Он обошел дом вокруг. Тот стоял, сонный и влажный от упавшей росы, и сны его, казалось, витали вокруг… Хмурое небо тасовало тучи над Москвой, смешивая в них жемчуг и пепел. Взлохмаченные и нервные, летели они в каком-то грозном, исступленном танце! В этом бешеном месиве изредка появлялись просветы, но тут же исчезали в испуге, поглощенные пляшущей стихией. Приближалась гроза. Где-то за Садовой полыхнуло, и заворчал гром. Скучуну захотелось поскорее спрятаться на этом завороженном островке особняка, хранившем свое избранничество прямо в центре суматошной Москвы…
И когда гром ударил совсем неподалеку, тяжелые, всегда запертые двери чуть приоткрылись и тут же неслышно захлопнулись. С улицы этого никто не заметил…
Но Скучун был уже внутри!
Глава X
Теплые лапки бесшумно касались прохладного каменного пола прихожей. Будто круги на воде расходились под ногами мозаичные узоры. Впереди в громадном зеркале отразилась зеленая фигурка, замершая перед цветным витражом с широко раскрытыми от восхищения глазами. Стоило чуть сдвинуться с места — пейзаж из цветного перламутрового стекла изменялся, будто кто-то, стоящий за стеклом, поднимал свечу, подсвечивая картину… А может, это заря скрывалась за перламутром?! Известно одно: вошедшего особняк завораживал, окутывал тайнами, а живой витраж согревал его своим уютным золотисто-зелено-коричневым светом, как бы приглашая следовать дальше…
Осмелевший Скучун стал плутать в лабиринте больших и малых комнат первого этажа, то запрокидывая голову и приветствуя ползущих лепных улиток на потолке библиотеки, то замирая в благоговении перед ее книжным богатством, то разглядывая скользкий узорный паркет… Скучун здесь был так счастлив, как никогда в жизни!

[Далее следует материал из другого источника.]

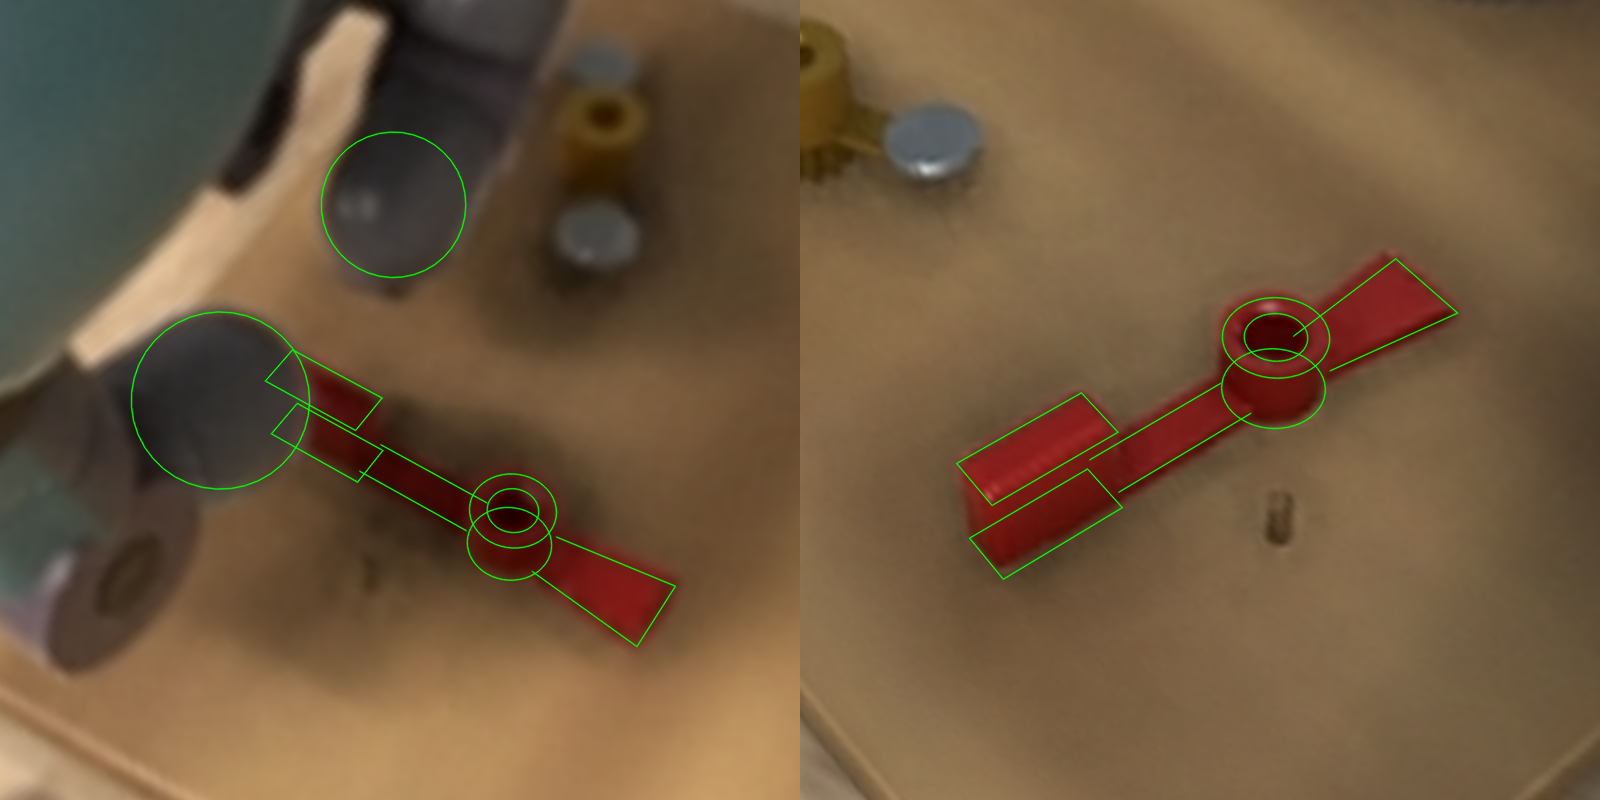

Он не мог наглядеться на бронзовые изгибы дверных ручек, на двери, изукрашенные резными ниспадающими ветвями колючих роз, на застывшую грацию деревянных оконных рам, прильнувших к стеклу, будто живые некогда лепестки, обращенные в дерево чьим-то заклятьем!
Скучун догадывался: этот храм Красоты — целый застывший мир — подобие мира живого; он многое таит в себе, и вот-вот откроет ему что-то необычайно важное…
Скучун готовился к свершению какого-то священного обряда, он чувствовал — его освобождение близко… И ключ от той воображаемой дверцы, которая преграждала выход переполнявшим его мыслям, — этот ключ был совсем рядом!
Голова Скучуна больше не разрывалась на куски, исчезла тяжесть и боль. Казалось, что даже пушистое его тельце здесь весит меньше, чем обычно…
Весь легкий и просветленный, с танцующей, ясной душой, Скучун вышел к подножию чудесной лестницы, которая устремлялась наверх мраморной серо-зеленой волной. Следуя изгибу застывшей волны, поднялся он на второй этаж.
Здесь его поджидала колонна, сторожившая лестницу. А на капители [7] этой красноватой колонны изумленный Скучун увидел знакомую Саламандру! Только тут она была втрое больше, покрытая серебром, сквозь которое проступала зелень.
Саламандра, шевельнув хвостом, указала ему на незаметный проход к потайной лестнице черного хода.
«Здесь твой путь…» — прозвенел чей-то голос… А по крыше неторопливо и вкрадчиво застучали капли дождя.
Скучун, замирая, с гулко бьющимся сердцем, стал подниматься по боковой лестнице. Мощный удар грома внезапно расколол тишину, и та рассыпалась с сухим треском где-то прямо над головой нашего героя. Сердце его колотилось все пуще. Вот крошечный коридорчик, — Скучун услышал, как целые реки дождя ринулись на крышу, — вот низкая дверь — и он оказался в небольшой полутемной комнате.